Following on from the Duke of Sussex failing to get the Associated Newspapers Ltd (ANL) libel defence thrown out for his case against them, the Prince has now been ordered to pay legal costs incurred by The Mail on Sunday (TMOS) which amount to just short of £50,000.

Harry is suing the owners of the paper for what he says was their inference back in February 2022 that he had “lied” and “cynically” attempted to manipulate public opinion with regards to his UK security arrangements after he stepped away from working life within the royal family.

His lawyers had demanded the Daily Mail’s publisher voluntarily handed over its records of payments to private investigators, but the judge – Mr Justice Matthew Nicklin, said ANL’s honest opinion defence had “a real prospect of success and should be allowed to go forward to trial”.

The Prince is the highest profile of seven claimants who are taking the case to court, with a trial date expected to be announced soon, which will be sometime between May and July next year.

Deception just one of many claims

The articles in question was said by Prince Harry to be “fundamentally inaccurate” and he insisted that it “defamed him” and claims that hostility toward him and his wife on social media and relentless hounding by the news media threaten their safety as a result of the written material.

He is accusing the newspaper group of deception, phone hacking or hiring private investigators, to try to dig up dirt on him.
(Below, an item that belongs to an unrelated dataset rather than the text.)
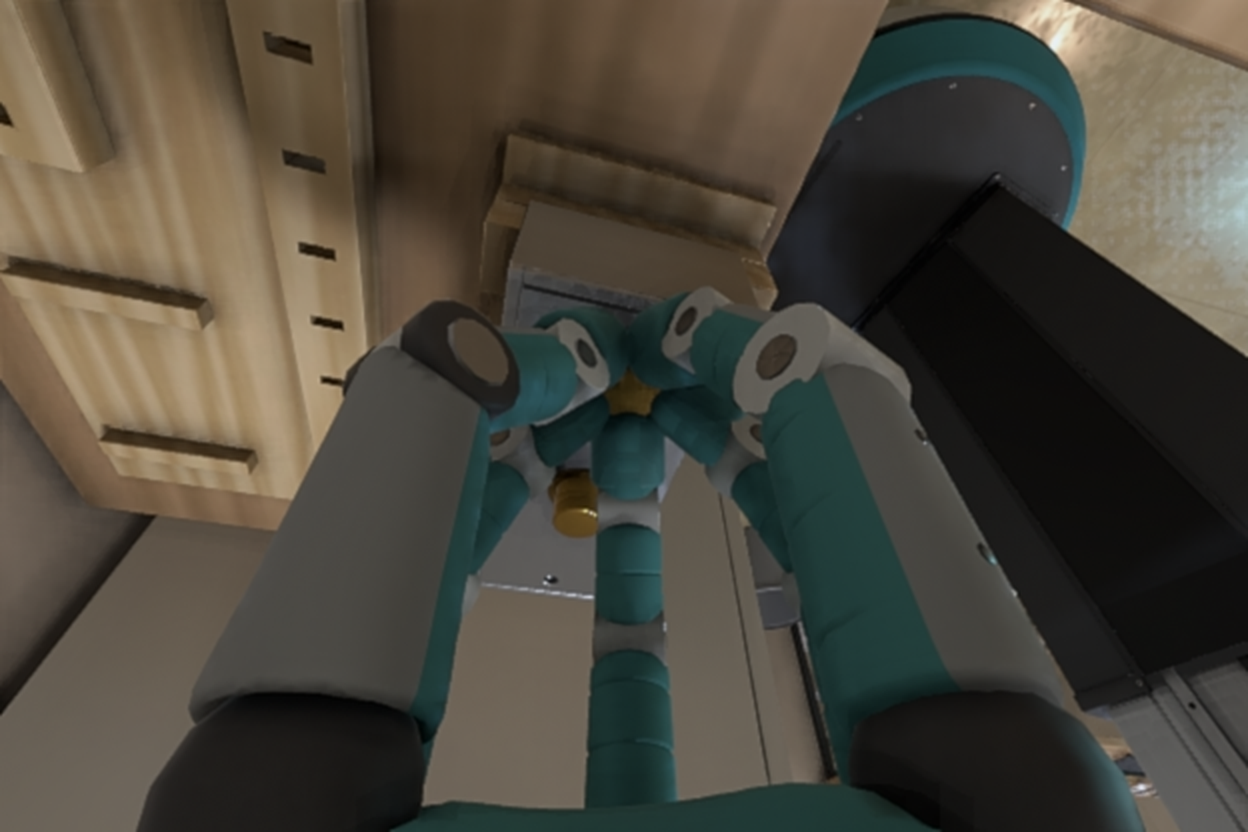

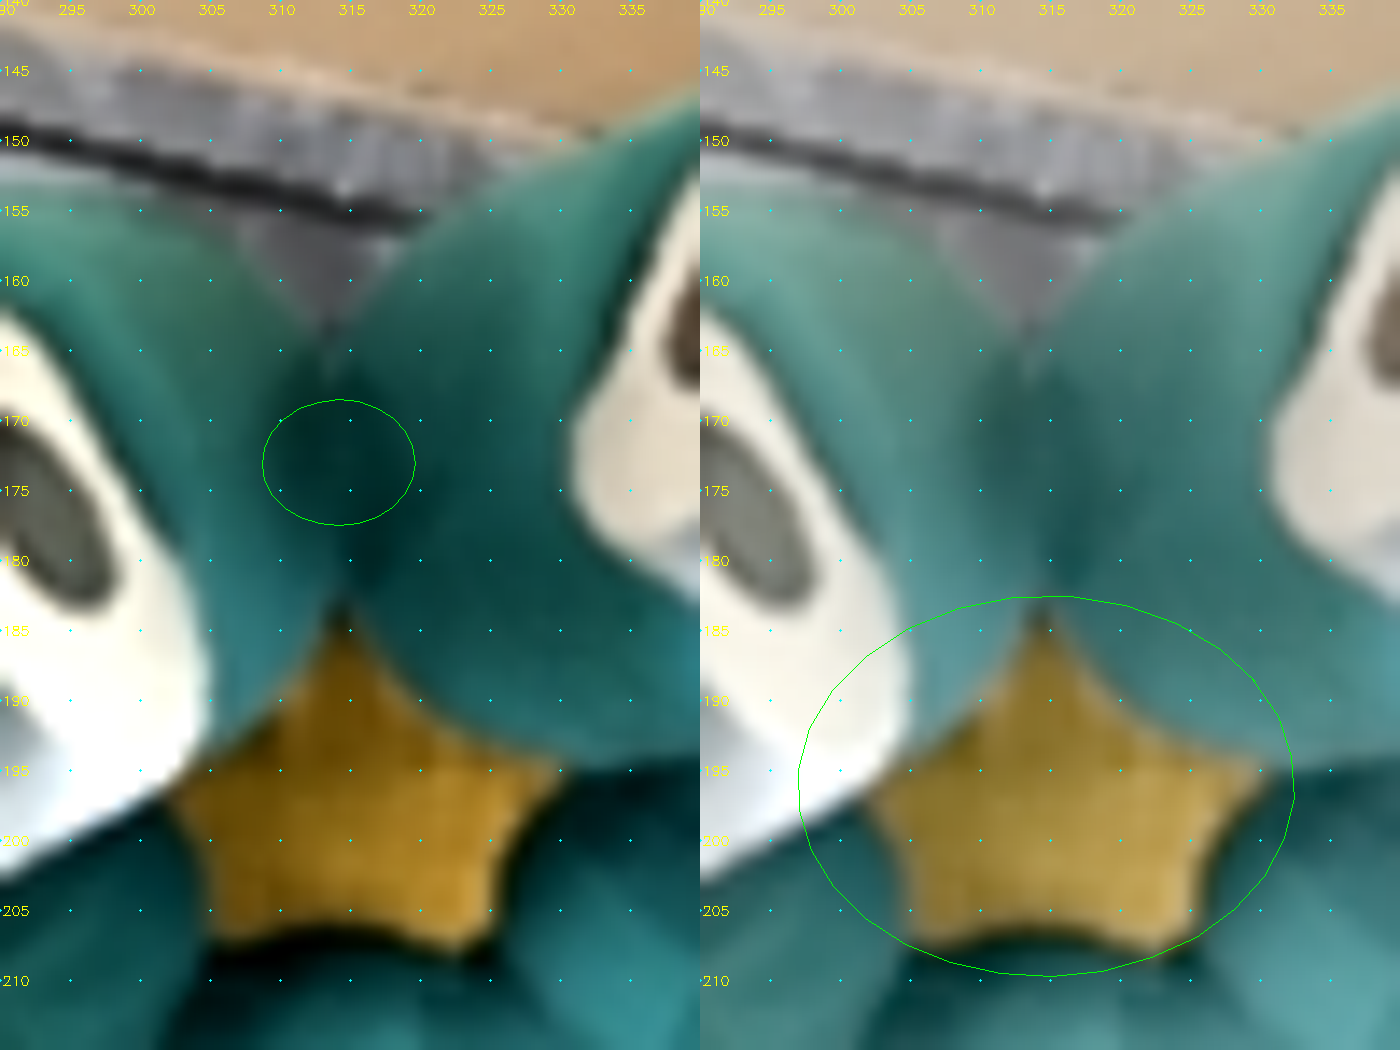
He denies the suggestion that the he only offered to pay for his security AFTER starting legal proceedings in 2021, saying he had made an offer at a meeting in Sandringham the previous year.

TMOS defend their position

TMOS had reported that the Duke’s advisers had briefed journalists that he launched the legal action after he offered to pay for police protection for him and his family when they were in Britain, but that the offer was refused.

The article’s theme was that no such offer had been made to the Home Office, nor the Executive Committee for the Protection of Royalty and Public Figures, known as Ravec, until a considerable time later and that Harry’s “spin doctors” had tried to influence coverage of the story.

They say its article expressed an honest opinion and did not cause “serious harm” to his reputation.


Judge prepared to listen to argument

The judge however, felt that the article reflected an “honest opinion” and wasn’t therefore “libelous”. He added: “The defendant may well submit that this was a masterclass in the art of ‘spinning.”

In his judgement, Mr Justice Nicklin said: “The defendant (ANL) has a real prospect, at trial, of demonstrating that the Duke of Sussex had not made an offer to the Government to pay for his security BEFORE he began his proceedings for judicial review.”

The publisher can use the honest opinion defence, which gives protection to individuals or organisations from being held liable for defamation in cases where statements are made as opinions rather than false statements of fact.

Six other high profile claimants

The other six claimants are: Sir Elton John, his husband David Furnish, Baroness Lawrence, the actor Sadie Frost, the former model Elizabeth Hurley and Sir Simon Hughes, a former Liberal Democrat MP.

They say there are confidential records detailing hundreds of payments signed off by journalists at the Daily Mail and Mail on Sunday to private investigators, some of whom, it is alleged, were linked to unlawful information gathering.

They claim the investigators bugged cars and phones, illegally accessed mobile phone voicemails, paid police officials, and obtained private medical and financial records.

Must be paid before end of year

The £48,447 in legal fees must be paid by 29 December. The trial will be fixed in the new year to be held over three to four days sometime between 17 May and 31 July.